Now we'll consider what happens when we let t = Node (Leaf a) b (Leaf c) for some Integers a, b, and c. This is a height-1 tree and forms what you might call an "example case" for induction. Let's try out maxT and see if the invariant holds.

maxT t 
===
maxT (Node (Leaf a) b (Leaf c))
===
max b (max (maxT (Leaf a)) (maxT (Leaf c)))

at this point we'll use our base-case step and say that since the only applications of maxT in this expression are on Leafs then each one must uphold our invariant. This is kind of dumb, but that's because it's just an example case. We'll see the more general pattern later.

For now, let's evaluate our maxT (Leaf _) bits knowing that the result is the maximal value in each particular left- or right-subtree.

===
max b (max a c)

Now, I don't much want to dive into the definition of max, but based on its name I'm happy to assume that max a b returns value that is maximal between a and b. We could pick our way through the details here, but it's clear that max b (max a c) has been given all the relevant information about our Node for computing the maximum of the entire height-1 tree. I'd call this a successful proof that maxT works for both height-0 and height-1 trees (Leafs and Nodes containing only Leafs).

The next step is to generalize this example case.

---

So let's apply that same pattern generalizing on the height of the tree. We'll ask what happens if we fix some number, n, and assume that maxT t upholds our invariant for all t of height n or less. This is a little bizarre—we have only shown this works for n = 0 and n = 1. It'll be clear why this works a little later.

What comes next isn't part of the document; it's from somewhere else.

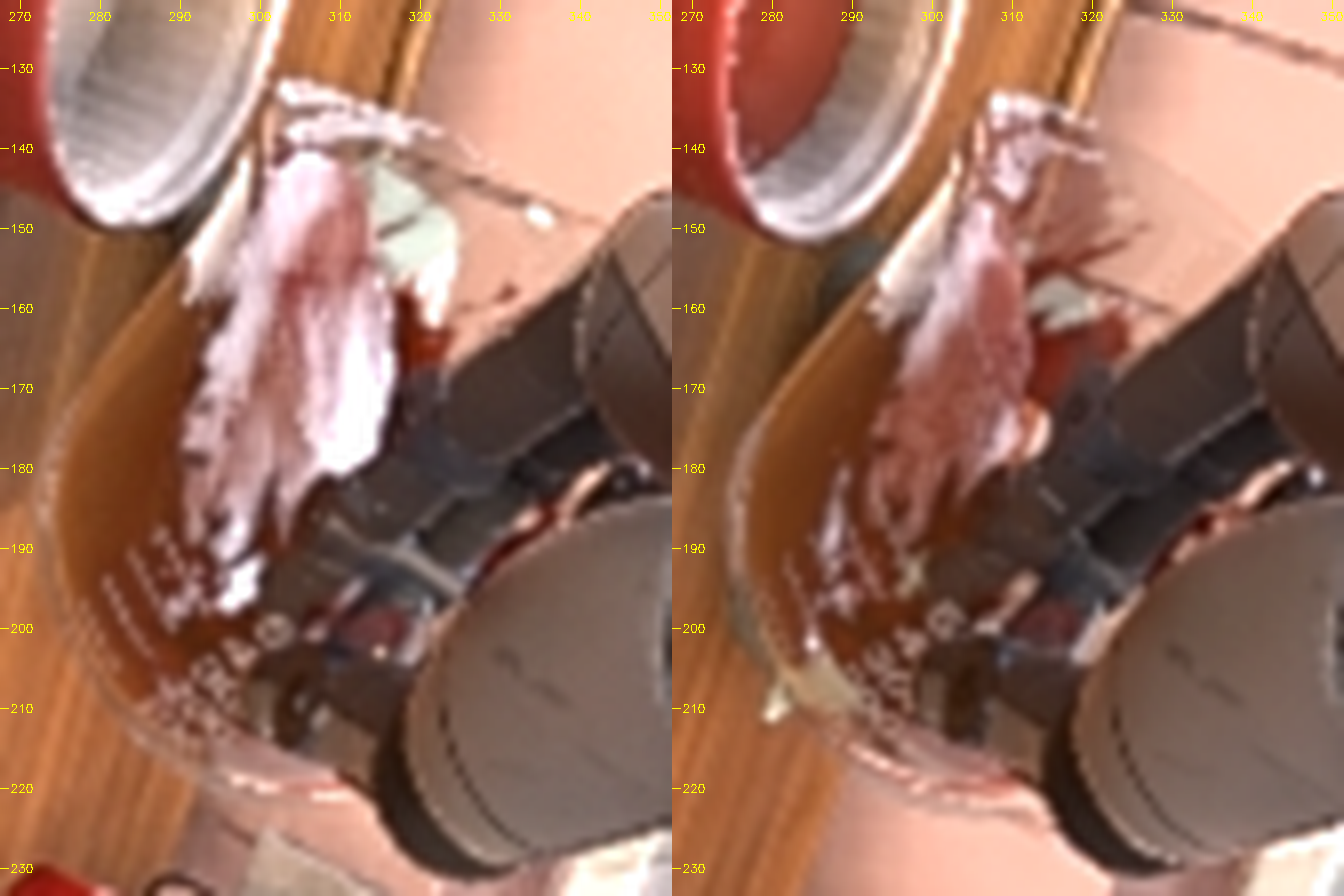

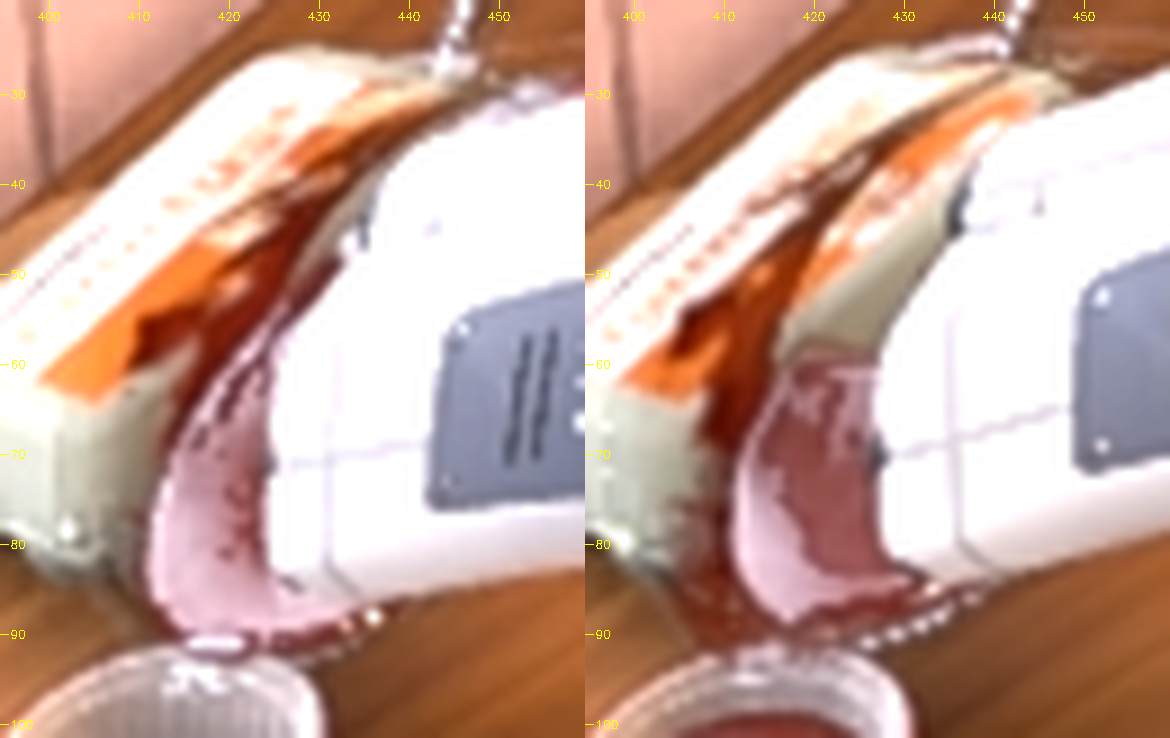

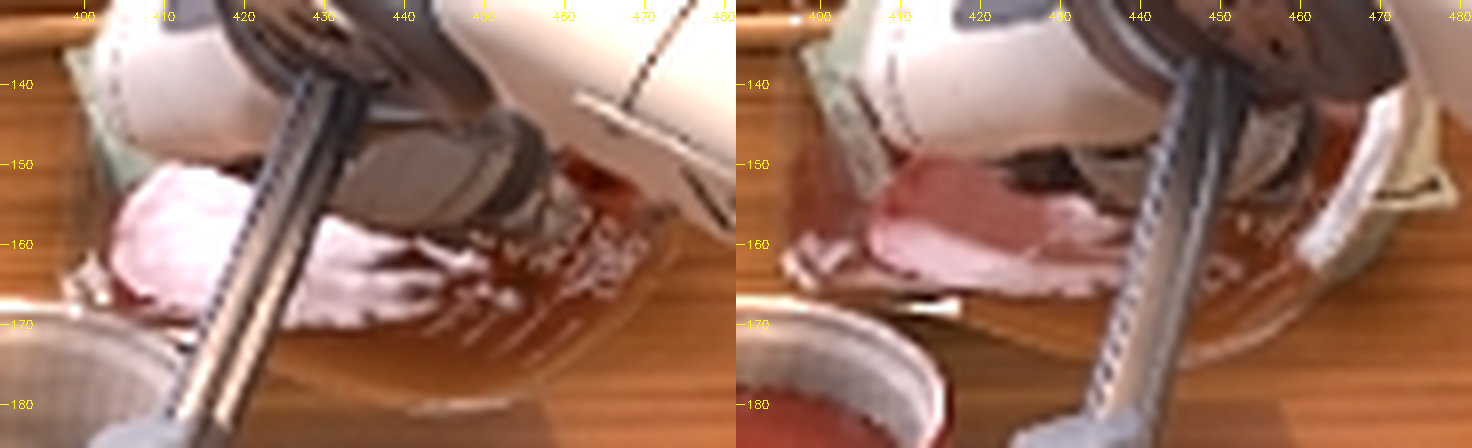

So what does that assumption do for us? Well, let's take any two Trees of height n or less (call them l and r), any integer x, and combine them to form a new tree t = Node x l r. What happens when we do maxT t?

maxT t
===
maxT (Node x l r)
===
max x (max (maxT l) (maxT r))

and we know, per our assumption, that maxT l and maxT r uphold our invariant. Then the chain of maxes continues to uphold our invariant now for a tree t that's height-(n+1). Furthermore (and this is really important) our process of assembling new Trees is general—we can make any height-(n+1) tree in this method. This means that maxT works for any height-(n+1) tree.

---

Induction time! We now know that if we pick an n and believe (for some reason) that maxT works for any height-n tree, then it immediately must work for any height-(n+1) tree. Let's pick n = 0. We know by the "base case" that maxT works for Leafs, so suddenly we know that maxT works for height-1 trees. This was our "example case". Now, given that knowledge, we can immediately see maxT works for height-2 trees. And then height-3 trees. And then height-4. And so on and on and on.

This completes a proof* that maxT is correct.

*I have to leave a few caveats. We didn't really do the fiddly details to show that the max chains work out, though it makes sense. I also didn't really prove that the induction step works—what if there were more ways to make a height-(n+1) tree than just using Node on height-n or lesser trees? The more powerful way is to "break apart" a height-n tree, but that's a little harder to see, I think. Finally, we would want to really think hard about what happens if we send in maxT (Leaf undefined) or other pathological values like that. These arise in Haskell because it's a (turing-complete) computer language instead of pure math. Honestly, these little bits don't change a whole lot for your situation, though.